A metastatic brain tumor is a cancer that has spread to the brain from another part of the body. Cancer can spread, or metastasize, when cells break off from the original cancer and travel through the bloodstream.
Brain metastases are the most common type of brain tumor. An estimated 170,000 metastatic brain tumors are diagnosed in the United States each year.
One or multiple tumors, or lesions, can occur. Patients with existing cancer are at risk of developing a metastatic brain tumor, and as patients live longer with their primary cancer, they have a higher likelihood of developing metastatic tumors in the brain.

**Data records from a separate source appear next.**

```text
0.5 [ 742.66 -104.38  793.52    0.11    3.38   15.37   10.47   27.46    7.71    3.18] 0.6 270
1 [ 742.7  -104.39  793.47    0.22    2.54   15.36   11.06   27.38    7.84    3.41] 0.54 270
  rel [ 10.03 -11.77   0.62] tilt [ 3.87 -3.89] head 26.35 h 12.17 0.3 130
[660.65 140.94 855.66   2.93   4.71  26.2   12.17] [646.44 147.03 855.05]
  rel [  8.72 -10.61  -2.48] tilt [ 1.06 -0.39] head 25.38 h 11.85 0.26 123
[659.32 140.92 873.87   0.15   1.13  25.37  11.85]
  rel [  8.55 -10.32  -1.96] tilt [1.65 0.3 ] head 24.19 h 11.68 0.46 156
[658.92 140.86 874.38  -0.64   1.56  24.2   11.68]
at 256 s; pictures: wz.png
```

Tumors most likely to spread to the brain are those originating in the lung and breast. Melanoma, renal, gastrointestinal and pelvic cancer also commonly metastasize to the brain, although brain metastasis can occur from any tumor site in the body.
If a patient with cancer has symptoms that suggest that the cancer has spread to the brain, the patient’s physician will work with a team of specialists to confirm the diagnosis. A specialist will conduct a neurological examination, followed by CT scans and/or an MRI. These tests will help determine the size and location of the tumor. The diagnosis can be confirmed by a biopsy.
Brain tumor specialists today are capable of controlling many metastatic brain tumors with a combination of treatments, including chemotherapy, surgery, implant therapy (radiation seeds) and stereotactic radiosurgery.